Sichuan University is one of the earliest institutions of higher education in China. The present-day Sichuan University developed from three principal institutional origins: the university that became National Sichuan University (国立四川大学) in 1931, the engineering and applied sciences institution that later became the Chengdu University of Science and Technology, and the medical sciences institution descended from West China Union University. The International Association of Universities dates Sichuan University's foundation to 1896, with the present institution being the product of major mergers in 1994 and 2000.

===Origins and the late Qing period===

Sichuan University traces its direct modern institutional origin to the Sichuan Chinese and Western School (四川中西学堂). In 1895, Lu Chuanlin (鹿传霖), then governor of Sichuan, petitioned the Guangxu Emperor for permission to establish a modern school in Chengdu combining Chinese and Western learning. The school formally opened on 18 June 1896. Its initial curriculum included English and French, with mathematics added the following year; its organization reflected the emerging modern educational system, with instruction divided by subject and student progress assessed through a credit-like system.

The school was subsequently combined with older academies in Chengdu. In 1902, it merged with Zunjing Academy (尊经书院), an academy established in the late Qing period, to form the Sichuan Provincial University Hall (四川通省大学堂). By the end of that year the institution had been renamed the Sichuan Provincial Capital Higher School (四川省城高等学堂). In 1903, Jinjiang Academy (锦江书院), whose history dated to the Qing dynasty, was incorporated into it. These older academies are therefore part of the university's institutional ancestry, although the university and the World Higher Education Database use 1896 as the beginning of its modern history.

=== Republican era and National Sichuan University ===

Following the 1911 Revolution and the establishment of the Republic of China, the Sichuan Provincial Higher School was renamed the Sichuan Government Higher School.
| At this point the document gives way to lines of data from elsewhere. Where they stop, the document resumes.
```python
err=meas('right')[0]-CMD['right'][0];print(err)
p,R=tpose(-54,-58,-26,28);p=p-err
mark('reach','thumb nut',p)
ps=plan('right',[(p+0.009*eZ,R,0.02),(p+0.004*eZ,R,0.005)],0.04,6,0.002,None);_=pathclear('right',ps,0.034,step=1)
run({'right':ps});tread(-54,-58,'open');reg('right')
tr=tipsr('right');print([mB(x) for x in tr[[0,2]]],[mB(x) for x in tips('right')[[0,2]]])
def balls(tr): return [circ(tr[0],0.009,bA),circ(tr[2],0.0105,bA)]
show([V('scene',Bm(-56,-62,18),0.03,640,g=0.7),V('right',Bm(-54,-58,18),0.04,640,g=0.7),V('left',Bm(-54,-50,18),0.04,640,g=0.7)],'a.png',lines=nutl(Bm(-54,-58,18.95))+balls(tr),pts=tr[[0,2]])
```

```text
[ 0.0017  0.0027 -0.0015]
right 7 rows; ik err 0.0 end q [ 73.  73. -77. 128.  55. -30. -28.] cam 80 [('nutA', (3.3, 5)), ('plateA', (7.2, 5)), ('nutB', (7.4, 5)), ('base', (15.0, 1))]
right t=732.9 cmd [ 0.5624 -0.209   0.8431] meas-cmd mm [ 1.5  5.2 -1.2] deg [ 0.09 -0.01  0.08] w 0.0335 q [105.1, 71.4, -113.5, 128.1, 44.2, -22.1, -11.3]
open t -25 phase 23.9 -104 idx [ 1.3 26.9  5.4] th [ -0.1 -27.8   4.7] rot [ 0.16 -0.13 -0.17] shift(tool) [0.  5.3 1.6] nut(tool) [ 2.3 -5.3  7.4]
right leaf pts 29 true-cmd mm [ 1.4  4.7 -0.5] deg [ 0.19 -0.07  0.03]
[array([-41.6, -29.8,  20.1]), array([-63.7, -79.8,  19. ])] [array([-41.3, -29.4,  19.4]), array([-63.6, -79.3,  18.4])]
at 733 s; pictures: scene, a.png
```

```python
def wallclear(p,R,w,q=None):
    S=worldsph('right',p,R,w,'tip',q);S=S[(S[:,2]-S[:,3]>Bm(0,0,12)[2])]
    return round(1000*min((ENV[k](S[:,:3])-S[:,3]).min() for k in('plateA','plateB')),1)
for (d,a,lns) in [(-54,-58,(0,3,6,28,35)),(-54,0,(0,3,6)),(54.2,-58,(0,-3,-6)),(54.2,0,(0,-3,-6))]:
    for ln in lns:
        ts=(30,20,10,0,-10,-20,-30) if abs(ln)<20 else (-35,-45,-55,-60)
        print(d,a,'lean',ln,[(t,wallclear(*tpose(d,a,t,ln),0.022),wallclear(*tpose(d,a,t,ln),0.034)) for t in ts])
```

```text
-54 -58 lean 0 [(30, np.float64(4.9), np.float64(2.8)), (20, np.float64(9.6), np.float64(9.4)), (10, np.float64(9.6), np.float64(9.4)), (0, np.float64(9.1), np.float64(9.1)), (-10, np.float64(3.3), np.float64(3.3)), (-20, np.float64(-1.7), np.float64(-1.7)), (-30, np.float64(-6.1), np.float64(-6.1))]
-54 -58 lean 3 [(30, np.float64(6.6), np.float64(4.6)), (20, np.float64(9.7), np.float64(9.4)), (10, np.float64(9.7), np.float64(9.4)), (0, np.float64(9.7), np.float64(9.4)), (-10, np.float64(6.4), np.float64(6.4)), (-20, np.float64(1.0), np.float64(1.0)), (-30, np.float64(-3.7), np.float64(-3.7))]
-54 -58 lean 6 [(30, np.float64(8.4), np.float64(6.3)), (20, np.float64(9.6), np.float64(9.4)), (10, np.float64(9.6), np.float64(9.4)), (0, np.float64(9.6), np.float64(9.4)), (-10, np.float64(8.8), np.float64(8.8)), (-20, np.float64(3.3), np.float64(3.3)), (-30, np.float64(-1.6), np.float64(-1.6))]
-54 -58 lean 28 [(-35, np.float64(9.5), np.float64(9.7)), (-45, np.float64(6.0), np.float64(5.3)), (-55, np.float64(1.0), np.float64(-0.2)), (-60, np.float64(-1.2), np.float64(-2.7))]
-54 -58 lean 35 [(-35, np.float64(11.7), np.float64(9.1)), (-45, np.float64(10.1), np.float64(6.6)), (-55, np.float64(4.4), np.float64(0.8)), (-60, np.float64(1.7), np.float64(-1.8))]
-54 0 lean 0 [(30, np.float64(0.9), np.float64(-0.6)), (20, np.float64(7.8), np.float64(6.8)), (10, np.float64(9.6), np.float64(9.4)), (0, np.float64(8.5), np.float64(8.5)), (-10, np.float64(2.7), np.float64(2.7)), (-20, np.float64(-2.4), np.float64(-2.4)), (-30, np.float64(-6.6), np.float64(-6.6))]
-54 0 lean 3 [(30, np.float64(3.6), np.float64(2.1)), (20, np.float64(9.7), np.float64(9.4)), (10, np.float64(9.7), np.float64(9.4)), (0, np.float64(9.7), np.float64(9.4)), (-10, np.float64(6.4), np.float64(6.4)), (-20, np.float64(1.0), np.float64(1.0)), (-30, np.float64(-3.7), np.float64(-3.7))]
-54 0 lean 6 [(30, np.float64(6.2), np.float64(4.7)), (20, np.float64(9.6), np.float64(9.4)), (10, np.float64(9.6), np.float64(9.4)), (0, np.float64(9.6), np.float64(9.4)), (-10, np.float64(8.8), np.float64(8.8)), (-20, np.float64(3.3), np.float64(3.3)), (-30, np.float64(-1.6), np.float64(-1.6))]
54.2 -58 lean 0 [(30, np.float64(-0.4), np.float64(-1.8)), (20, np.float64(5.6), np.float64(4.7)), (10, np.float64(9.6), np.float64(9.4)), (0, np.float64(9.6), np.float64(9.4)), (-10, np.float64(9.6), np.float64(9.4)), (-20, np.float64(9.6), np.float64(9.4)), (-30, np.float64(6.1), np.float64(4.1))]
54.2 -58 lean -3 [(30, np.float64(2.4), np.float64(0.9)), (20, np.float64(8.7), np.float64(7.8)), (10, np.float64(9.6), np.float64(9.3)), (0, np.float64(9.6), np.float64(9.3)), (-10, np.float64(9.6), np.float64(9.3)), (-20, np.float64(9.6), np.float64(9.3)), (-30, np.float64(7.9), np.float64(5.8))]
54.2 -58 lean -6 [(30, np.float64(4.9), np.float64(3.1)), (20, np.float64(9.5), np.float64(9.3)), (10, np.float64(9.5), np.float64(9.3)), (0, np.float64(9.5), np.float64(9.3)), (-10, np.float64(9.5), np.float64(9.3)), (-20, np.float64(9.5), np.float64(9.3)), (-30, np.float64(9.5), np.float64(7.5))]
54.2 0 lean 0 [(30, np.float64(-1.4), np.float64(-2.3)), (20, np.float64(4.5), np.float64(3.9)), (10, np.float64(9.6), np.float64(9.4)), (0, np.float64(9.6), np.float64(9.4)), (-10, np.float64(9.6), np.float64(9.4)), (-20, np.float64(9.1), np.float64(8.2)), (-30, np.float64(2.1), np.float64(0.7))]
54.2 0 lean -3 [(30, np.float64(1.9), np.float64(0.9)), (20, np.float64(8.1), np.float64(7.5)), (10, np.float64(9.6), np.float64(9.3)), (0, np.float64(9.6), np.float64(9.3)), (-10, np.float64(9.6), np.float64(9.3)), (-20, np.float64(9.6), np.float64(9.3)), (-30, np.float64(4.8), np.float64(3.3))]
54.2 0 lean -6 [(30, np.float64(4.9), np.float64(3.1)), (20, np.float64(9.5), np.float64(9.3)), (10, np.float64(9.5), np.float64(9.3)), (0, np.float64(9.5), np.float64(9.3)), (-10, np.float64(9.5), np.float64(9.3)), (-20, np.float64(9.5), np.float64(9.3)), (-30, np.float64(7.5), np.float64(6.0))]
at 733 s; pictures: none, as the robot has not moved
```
A further reorganization took place in 1916, when its faculty, students and property were incorporated into Sichuan Higher Normal School, which became the National Chengdu Higher Normal School (国立成都高等师范学校).

Changes to China's higher-education system during the 1920s led to the division of the higher normal school. National Chengdu University (国立成都大学) was established in 1926 from part of the former institution, initially with programs in the humanities, sciences and law, while its teacher-training functions developed into National Chengdu Normal University (国立成都师范大学). Meanwhile, in 1927, five provincially administered specialized institutions in Chinese studies, foreign languages, law and politics, agriculture, and engineering were consolidated into Public Sichuan University (公立四川大学). The latter was organized into colleges covering Chinese literature, foreign literature, law and politics, engineering and agriculture.

On 9 November 1931, National Chengdu University, National Chengdu Normal University, and Public Sichuan University were consolidated as National Sichuan University (国立四川大学). The consolidation brought the principal streams of state-run higher education in Chengdu into a single comprehensive university. During the following years it developed colleges in the humanities, sciences, law, engineering, agriculture, and teacher education.

The Second Sino-Japanese War substantially disrupted the university. As Chengdu became a target of Japanese air raids, the university's campus was bombed on 27 July 1939, damaging or destroying numerous buildings. To reduce the danger to students and staff, National Sichuan University relocated to Mount Emei in 1939, where it continued teaching during the war. It returned to Chengdu in 1943 and moved to the area that became its present Wangjiang Campus. By 1949, National Sichuan University comprised six colleges and 25 academic departments.

===West China Union University and medical sciences===

A separate institutional origin, which would become part of Sichuan University in 2000, began with West China Union University (WCUU). It was founded in Chengdu by Protestant missionary organizations from Britain, Canada, and the United States, and opened in 1910 with 11 students. Operations were interrupted during the 1911 Revolution, but the university's arts and sciences program reopened in 1913. A medical faculty began instruction in 1914. The university subsequently developed medical and dental education into major components of its academic work.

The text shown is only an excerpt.